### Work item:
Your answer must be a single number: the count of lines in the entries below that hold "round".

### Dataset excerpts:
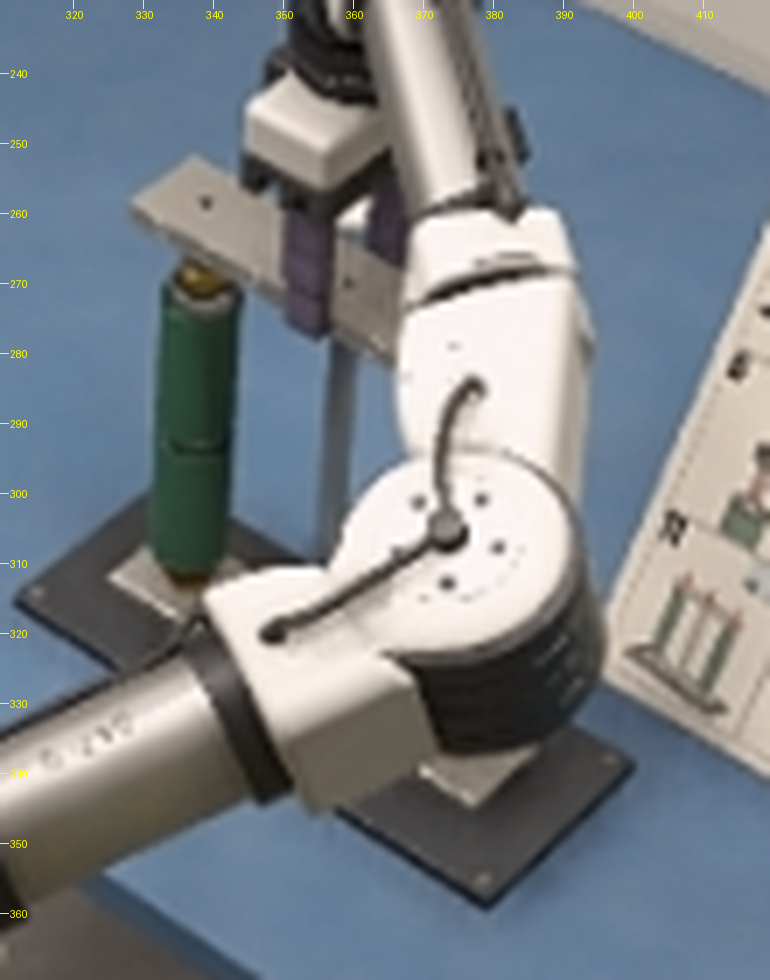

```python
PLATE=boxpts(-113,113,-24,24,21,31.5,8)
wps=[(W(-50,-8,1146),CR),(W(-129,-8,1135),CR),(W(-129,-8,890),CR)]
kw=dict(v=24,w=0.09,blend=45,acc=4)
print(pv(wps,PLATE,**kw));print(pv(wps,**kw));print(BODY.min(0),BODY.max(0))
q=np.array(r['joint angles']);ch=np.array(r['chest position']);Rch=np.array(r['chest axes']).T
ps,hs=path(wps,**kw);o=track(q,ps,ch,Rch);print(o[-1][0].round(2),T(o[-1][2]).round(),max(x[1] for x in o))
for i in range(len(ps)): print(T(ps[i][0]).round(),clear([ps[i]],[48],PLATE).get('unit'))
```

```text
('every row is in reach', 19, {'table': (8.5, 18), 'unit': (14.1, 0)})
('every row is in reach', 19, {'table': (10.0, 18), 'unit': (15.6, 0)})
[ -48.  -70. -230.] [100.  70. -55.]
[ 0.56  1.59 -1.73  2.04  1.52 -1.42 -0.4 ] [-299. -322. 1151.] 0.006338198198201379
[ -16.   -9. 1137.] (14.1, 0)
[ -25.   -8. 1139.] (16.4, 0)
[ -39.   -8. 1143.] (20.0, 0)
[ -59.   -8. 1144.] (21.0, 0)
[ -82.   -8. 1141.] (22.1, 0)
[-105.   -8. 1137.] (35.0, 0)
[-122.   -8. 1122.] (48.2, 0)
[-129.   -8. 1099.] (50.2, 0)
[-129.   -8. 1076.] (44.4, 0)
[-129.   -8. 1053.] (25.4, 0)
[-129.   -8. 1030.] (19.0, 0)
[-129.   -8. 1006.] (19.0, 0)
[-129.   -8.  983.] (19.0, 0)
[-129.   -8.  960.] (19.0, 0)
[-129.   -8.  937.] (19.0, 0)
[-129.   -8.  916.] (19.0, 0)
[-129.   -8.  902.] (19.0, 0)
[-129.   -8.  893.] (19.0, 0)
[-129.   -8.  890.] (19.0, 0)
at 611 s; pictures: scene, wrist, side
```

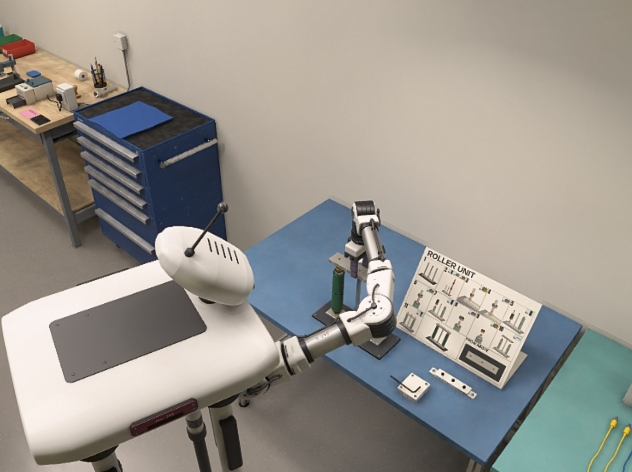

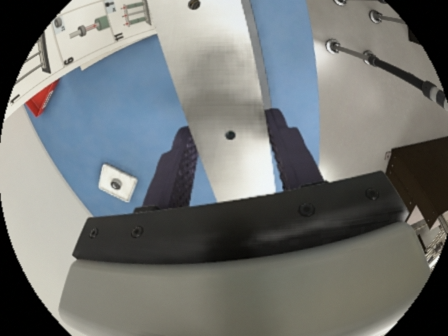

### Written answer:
2